Des changements anatomiques remarquables
Les chercheurs ont observé d’importants changements anatomiques et comportementaux chez les polyptères. Les poissons devenus terrestres se déplaçaient plus efficacement sur le sol en rapprochant leurs nageoires de leur corps, relevaient davantage la tête et empêchaient leurs nageoires de glisser aussi efficacement que les poissons élevés dans l’eau. Sur le plan anatomique, leur squelette pectoral s’est allongé et présentait des attaches thoraciques plus solides ‒ vraisemblablement pour assurer un soutien accru pendant les déplacements ‒, ainsi qu’un contact plus limité avec le crâne ‒ peut-être pour permettre une plus grande amplitude de mouvement au niveau de la tête et du cou, a précisé Trina Du, doctorante mcgilloise et collaboratrice de l’étude.

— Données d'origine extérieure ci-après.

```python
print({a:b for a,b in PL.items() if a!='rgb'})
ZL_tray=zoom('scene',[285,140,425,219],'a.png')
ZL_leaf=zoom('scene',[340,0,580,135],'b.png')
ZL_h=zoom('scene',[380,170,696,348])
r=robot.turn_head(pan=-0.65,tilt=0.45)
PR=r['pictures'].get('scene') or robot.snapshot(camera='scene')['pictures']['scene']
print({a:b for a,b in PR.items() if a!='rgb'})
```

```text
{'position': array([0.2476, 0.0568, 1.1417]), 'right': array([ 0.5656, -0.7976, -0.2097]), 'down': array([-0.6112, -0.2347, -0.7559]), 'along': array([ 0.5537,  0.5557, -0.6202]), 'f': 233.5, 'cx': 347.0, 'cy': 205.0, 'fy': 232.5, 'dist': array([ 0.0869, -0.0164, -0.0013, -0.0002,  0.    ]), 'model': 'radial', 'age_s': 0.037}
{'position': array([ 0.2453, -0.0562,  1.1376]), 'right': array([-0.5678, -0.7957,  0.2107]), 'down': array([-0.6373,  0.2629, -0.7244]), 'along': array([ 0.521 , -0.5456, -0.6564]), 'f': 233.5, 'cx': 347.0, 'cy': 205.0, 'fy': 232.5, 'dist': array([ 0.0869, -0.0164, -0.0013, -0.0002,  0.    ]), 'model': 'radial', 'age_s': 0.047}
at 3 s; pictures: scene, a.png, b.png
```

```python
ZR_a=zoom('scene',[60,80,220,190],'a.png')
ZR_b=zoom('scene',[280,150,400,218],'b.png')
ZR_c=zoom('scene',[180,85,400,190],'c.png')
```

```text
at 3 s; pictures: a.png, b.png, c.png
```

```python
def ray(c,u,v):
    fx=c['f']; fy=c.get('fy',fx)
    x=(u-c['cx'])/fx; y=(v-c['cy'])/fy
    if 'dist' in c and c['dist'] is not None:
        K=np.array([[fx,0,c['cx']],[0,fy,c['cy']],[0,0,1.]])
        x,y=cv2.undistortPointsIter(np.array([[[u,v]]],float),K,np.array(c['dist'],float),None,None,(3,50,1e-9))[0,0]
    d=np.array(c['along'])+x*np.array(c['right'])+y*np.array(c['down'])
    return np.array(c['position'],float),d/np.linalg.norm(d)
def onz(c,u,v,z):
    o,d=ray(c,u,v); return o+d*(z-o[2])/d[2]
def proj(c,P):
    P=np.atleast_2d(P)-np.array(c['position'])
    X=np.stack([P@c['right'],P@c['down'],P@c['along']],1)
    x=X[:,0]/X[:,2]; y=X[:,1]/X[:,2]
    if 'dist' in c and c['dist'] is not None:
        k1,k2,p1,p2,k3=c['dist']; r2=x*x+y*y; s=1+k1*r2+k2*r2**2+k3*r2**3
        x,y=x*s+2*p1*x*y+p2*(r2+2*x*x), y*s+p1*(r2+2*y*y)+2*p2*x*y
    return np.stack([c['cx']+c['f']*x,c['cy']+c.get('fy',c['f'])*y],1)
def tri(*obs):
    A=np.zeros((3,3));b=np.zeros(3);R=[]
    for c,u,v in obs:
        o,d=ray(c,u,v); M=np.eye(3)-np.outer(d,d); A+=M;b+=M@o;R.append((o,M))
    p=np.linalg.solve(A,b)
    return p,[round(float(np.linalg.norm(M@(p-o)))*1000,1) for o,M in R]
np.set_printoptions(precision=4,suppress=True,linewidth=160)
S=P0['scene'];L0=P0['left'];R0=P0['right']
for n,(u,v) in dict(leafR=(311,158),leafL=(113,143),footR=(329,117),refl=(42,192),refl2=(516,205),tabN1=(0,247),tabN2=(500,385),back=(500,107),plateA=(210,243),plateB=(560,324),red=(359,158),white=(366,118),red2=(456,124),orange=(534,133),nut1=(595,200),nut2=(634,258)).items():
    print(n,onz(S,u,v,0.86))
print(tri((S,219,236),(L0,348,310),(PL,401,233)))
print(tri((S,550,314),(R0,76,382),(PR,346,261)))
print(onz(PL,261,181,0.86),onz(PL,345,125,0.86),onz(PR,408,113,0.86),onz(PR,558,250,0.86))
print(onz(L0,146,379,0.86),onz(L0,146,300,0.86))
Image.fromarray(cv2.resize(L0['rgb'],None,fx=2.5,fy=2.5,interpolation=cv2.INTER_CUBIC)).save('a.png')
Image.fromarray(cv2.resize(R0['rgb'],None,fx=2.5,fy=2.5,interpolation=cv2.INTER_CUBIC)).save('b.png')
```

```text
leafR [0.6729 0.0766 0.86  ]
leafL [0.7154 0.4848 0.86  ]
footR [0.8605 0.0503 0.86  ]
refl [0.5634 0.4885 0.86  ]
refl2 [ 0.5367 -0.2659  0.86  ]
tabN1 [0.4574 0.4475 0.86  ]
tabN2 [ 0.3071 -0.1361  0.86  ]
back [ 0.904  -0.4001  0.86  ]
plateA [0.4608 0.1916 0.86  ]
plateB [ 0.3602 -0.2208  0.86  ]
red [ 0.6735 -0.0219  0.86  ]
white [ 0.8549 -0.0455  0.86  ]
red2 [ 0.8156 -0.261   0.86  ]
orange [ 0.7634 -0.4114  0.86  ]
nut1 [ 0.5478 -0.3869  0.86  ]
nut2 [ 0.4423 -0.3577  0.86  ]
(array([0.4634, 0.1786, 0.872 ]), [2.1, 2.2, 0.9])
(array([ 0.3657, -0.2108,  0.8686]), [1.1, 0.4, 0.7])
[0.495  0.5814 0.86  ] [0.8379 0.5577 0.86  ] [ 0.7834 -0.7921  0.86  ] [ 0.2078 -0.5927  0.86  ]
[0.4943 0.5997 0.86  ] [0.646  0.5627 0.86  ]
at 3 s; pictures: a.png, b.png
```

« Comme plusieurs de ces modifications anatomiques correspondent aux données du registre fossilifère, nous pouvons supposer que les changements comportementaux observés témoignent également du phénomène qui s’est produit lorsque les poissons fossiles se sont déplacés pour la première fois sur la terre ferme à l’aide de leurs nageoires », affirme le professeur Hans Larsson, titulaire de la Chaire de recherche du Canada en macroévolution à l’Université McGill et professeur agrégé au Musée Redpath.

Une expérience unique
Cette expérience sur le polyptère devenu terrestre est unique et propose de nouvelles pistes quant à la façon dont les poissons fossiles pourraient avoir utilisé leurs nageoires en milieu terrestre, ainsi que les processus évolutifs à l’origine de ce changement.

« À notre connaissance, il s’agit de la première expérience ayant permis de démontrer que la plasticité du développement pourrait avoir favorisé une transition évolutive à grande échelle, grâce à de nouveaux comportements et structures anatomiques susceptibles d’être génétiquement fixés plus tard par voie de la sélection naturelle », affirme le professeur Larsson.

Cette étude a été réalisée par Emily Standen, maintenant à l’Université d’Ottawa, et Hans Larsson et Trina Du, tous deux de l’Université McGill.

Cette étude a été financée par le Programme des chaires de recherches du Canada, le Conseil de recherches en sciences naturelles et en génie du Canada et la bourse de recherche postdoctorale Tomlinson.